Reverse mortgages are an increasing popular tool for people who are aging. As of 2009, it is estimated that one in four homeowners are of retirement age, and this number will only increase as time goes on. Reverse mortgages are a type loan that takes your homes equity and turns it into cash. In a reverse mortgage, the lender pays the borrower a monthly sum of money for a specified number of years or until the borrower dies. In return, the borrower can transfer title to their home to the lender and agrees to leave the house in good condition upon its sale after they die. The benefit of this type of mortgage is that it allows seniors to receive money from their home without having to pay it back until they sell their home, die, or move out.
For any seniors 62 or above, this would be an ideal option who wants to get some extra money while staying in their property. When you take out a reverse mortgage, the bank gives you monthly payments which are based on the value of your home or you can withdraw up to 60% of your equity in one lump-sum payment and get monthly payments after. Reverse mortgage is generally granted to older adults who are close to retirement age who need money for living expenses. When you sign up for a reverse mortgage, the lender will provide you with different payment plans to chose from on how you would want to proceed with payments. One of the benefits of reverse mortgages is that they do not require monthly mortgage payments or interest rates. This will free up some of your monthly income which you can then use for other things such as medical bills or charitable contributions. Another perk of a reverse mortgage is that it does not have any effect on your credit score so you don't need to worry about paying off debt.

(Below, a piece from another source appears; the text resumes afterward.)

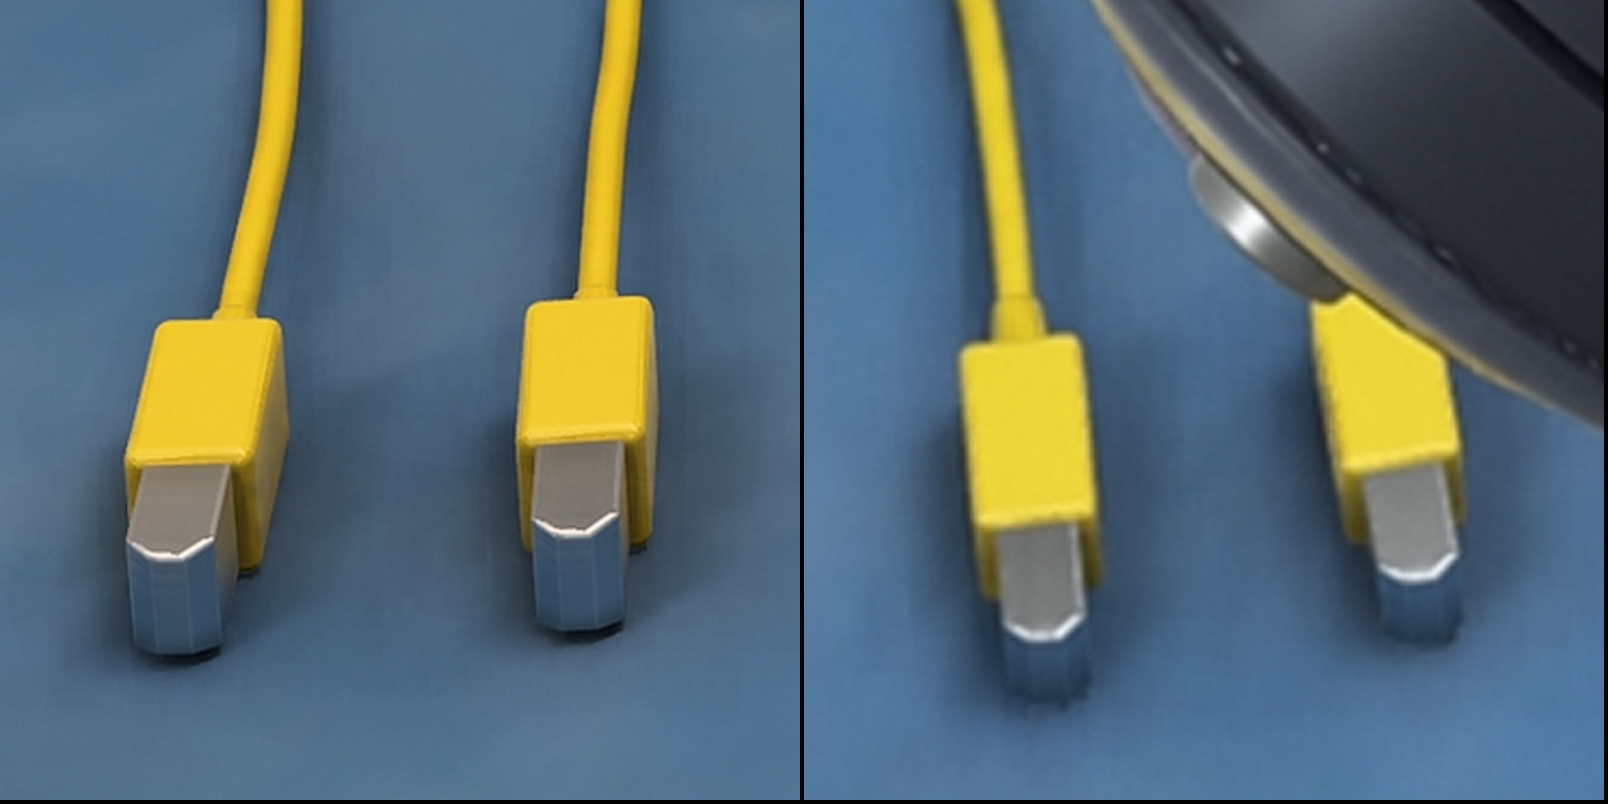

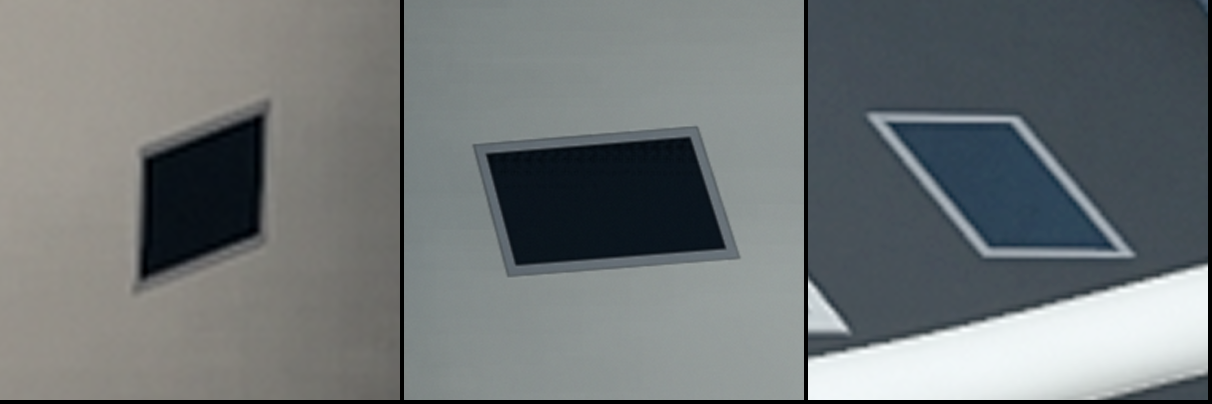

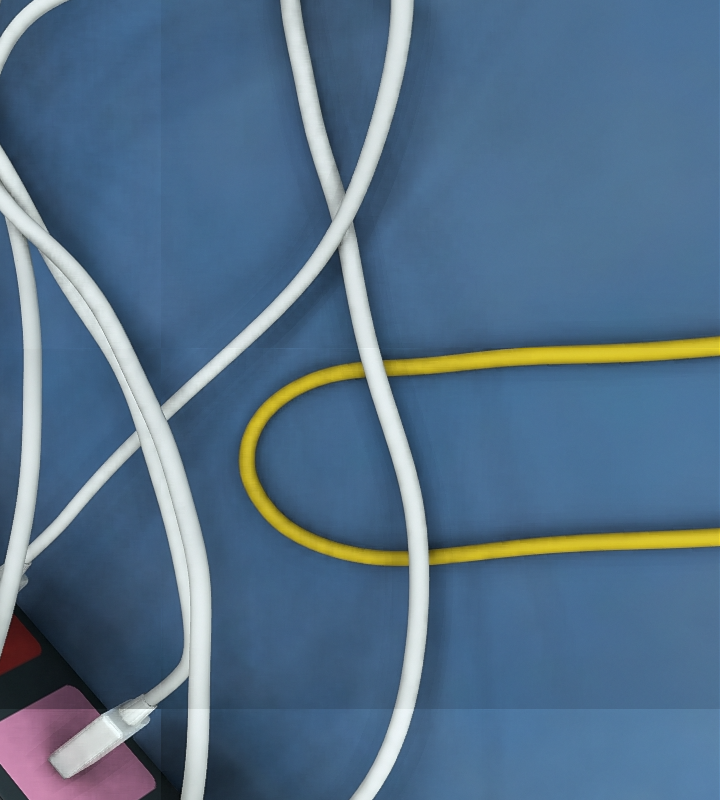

With a reverse mortgage, there are no strings attached. You are simply not obligated to make loan payments until you vacate the premises, therefore the balance increases rather than lowering every month as it would be if you were making payments. Before applying for a reverse mortgage, all borrowers should inform themselves completely about everything that has to do with a reverse mortgage. It’s important to know that not everyone qualifies for this type of loan. The borrower must be 62 years old or older and meet certain requirements. Some of these requirements include: living in the home as your primary residence, having substantial equity in your home, and not having any other liens on the property. On top of meeting these requirements, the borrower will need to provide proof of income for at least 12 months before closing on the reverse mortgage. Some people consider this option for many reasons - they may be single with no children or elderly parents who live with them and they need extra cash for their retirement. Others may not have enough cash on hand to cover living expenses in retirement - medical bills, travel expenses, food costs etc., but they own their home free and clear.
The pros and cons of reverse mortgage refinancing includes:
- The loan comes with no monthly payments and no requirement for repayment until the borrower dies, sells, or moves out of the house.
- It can be used to pay off old bills and debts.
- It allows retirees to stay in their homes without worrying about paying for upkeep.
- It does not affect Social Security benefits or eligibility, and can provide significant relief for those who need financial assistance as well as those who do not want their children to inherit a house with an outstanding mortgage.
- Reverse mortgages are expensive and they typically have higher interest rates than traditional mortgage loans.
- Reverse mortgages can end up costing more money in taxes and administration fees if they are not properly planned for.
- When you die, your heirs will have to pay off any remaining balances.